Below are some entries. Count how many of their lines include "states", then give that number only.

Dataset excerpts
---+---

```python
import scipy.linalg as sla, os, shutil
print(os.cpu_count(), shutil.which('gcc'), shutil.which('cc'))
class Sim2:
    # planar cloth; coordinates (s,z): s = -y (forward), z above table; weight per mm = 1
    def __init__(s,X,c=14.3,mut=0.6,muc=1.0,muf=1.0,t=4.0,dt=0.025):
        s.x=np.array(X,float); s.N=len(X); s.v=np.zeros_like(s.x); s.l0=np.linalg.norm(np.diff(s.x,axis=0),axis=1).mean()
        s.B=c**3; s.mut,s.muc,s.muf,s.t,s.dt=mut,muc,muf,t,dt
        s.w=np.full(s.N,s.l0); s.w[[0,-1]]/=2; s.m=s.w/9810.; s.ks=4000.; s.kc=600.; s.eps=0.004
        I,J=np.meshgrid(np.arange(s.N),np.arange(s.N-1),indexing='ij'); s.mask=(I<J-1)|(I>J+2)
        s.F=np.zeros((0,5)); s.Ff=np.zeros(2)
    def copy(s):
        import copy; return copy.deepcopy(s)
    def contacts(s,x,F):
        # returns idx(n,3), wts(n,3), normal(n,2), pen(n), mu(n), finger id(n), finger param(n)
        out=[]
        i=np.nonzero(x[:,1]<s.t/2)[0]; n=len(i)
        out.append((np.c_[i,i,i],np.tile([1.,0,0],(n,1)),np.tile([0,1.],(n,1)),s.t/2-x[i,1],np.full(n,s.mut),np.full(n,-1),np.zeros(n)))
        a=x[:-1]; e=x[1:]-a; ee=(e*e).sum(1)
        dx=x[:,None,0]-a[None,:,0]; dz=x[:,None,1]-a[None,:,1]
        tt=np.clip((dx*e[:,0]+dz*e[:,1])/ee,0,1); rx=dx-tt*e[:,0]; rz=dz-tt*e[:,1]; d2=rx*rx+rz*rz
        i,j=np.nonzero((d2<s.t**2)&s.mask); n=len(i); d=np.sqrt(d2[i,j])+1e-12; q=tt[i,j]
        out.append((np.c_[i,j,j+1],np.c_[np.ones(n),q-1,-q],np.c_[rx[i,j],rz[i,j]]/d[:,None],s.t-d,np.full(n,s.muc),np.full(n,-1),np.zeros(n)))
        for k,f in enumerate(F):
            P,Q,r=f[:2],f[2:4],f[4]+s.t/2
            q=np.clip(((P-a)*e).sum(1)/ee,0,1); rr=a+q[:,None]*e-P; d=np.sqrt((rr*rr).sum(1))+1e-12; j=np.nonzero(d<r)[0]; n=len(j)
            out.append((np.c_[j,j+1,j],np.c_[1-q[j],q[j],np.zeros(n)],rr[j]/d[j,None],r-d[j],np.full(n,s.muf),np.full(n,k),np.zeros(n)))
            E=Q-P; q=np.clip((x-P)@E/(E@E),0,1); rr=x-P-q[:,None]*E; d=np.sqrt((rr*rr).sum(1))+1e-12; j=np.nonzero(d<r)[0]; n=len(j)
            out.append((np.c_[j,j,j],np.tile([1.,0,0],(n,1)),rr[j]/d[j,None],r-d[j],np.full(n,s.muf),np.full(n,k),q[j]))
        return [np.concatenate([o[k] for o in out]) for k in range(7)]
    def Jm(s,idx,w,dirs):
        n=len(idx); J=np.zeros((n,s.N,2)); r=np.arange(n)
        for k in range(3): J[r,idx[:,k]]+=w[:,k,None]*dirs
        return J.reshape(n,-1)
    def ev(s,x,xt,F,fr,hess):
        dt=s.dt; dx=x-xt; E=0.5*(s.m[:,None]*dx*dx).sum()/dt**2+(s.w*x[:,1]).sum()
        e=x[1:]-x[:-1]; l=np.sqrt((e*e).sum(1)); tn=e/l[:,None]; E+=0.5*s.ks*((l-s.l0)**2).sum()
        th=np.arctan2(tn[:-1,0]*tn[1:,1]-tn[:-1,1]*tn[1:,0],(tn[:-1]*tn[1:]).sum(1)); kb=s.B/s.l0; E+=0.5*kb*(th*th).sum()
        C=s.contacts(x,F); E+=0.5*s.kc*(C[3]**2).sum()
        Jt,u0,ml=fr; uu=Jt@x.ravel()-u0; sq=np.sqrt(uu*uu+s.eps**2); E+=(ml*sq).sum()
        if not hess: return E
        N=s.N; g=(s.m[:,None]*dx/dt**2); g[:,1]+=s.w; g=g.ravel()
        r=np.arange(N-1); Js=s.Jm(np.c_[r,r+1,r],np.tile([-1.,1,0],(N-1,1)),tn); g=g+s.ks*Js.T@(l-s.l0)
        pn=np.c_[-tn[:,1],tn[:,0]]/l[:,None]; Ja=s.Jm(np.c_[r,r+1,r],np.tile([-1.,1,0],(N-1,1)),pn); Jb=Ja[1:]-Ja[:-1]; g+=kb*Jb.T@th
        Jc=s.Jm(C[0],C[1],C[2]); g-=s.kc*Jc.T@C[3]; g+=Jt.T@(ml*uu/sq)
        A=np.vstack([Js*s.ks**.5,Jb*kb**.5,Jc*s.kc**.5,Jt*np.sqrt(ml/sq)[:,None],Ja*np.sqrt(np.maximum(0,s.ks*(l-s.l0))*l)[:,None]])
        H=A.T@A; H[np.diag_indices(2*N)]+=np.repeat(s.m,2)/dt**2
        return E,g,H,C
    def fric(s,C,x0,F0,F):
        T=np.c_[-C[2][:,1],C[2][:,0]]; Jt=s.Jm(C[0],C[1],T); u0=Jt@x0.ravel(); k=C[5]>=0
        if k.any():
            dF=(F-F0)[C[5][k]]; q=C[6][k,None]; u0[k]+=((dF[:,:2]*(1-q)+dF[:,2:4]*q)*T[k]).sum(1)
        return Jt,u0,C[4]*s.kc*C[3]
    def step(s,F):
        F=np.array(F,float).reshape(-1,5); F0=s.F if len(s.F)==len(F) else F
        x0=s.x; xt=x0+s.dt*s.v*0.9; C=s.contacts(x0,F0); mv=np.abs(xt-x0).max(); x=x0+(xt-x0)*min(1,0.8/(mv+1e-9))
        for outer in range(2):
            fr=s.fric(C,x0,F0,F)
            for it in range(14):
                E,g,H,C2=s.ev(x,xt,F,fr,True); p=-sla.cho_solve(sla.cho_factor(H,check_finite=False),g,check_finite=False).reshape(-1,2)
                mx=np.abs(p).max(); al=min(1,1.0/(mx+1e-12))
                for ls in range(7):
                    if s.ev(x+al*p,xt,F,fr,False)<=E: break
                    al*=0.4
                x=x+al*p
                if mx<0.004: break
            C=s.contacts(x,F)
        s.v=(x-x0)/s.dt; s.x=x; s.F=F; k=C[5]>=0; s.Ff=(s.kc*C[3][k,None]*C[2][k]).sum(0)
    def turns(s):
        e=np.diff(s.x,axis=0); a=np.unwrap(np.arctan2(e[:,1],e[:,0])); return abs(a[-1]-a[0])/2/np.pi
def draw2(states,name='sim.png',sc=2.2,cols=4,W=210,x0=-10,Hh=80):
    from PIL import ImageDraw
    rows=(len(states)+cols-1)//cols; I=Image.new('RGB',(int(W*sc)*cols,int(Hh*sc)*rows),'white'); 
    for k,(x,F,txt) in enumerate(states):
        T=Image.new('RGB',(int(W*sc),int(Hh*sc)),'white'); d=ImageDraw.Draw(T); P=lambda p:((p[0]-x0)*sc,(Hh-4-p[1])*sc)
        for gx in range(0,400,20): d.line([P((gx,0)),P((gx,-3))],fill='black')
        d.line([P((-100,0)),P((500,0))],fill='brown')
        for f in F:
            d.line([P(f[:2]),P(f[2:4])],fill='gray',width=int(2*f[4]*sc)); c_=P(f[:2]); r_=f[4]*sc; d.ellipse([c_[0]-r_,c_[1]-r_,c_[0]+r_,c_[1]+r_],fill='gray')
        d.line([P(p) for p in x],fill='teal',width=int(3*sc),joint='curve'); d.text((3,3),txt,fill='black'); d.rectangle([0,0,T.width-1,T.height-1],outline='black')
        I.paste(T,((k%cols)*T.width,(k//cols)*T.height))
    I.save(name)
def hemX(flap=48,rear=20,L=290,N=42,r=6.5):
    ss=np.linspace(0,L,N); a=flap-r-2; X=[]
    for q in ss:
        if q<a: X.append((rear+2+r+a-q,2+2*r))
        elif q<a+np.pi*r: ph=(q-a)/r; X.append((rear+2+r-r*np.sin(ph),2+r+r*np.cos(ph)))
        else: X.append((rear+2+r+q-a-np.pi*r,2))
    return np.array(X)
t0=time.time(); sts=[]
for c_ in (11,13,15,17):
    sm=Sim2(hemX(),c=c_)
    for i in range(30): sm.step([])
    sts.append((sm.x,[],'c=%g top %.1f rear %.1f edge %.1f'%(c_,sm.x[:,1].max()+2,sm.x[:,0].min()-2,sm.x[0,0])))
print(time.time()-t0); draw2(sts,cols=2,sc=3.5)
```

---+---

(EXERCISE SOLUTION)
3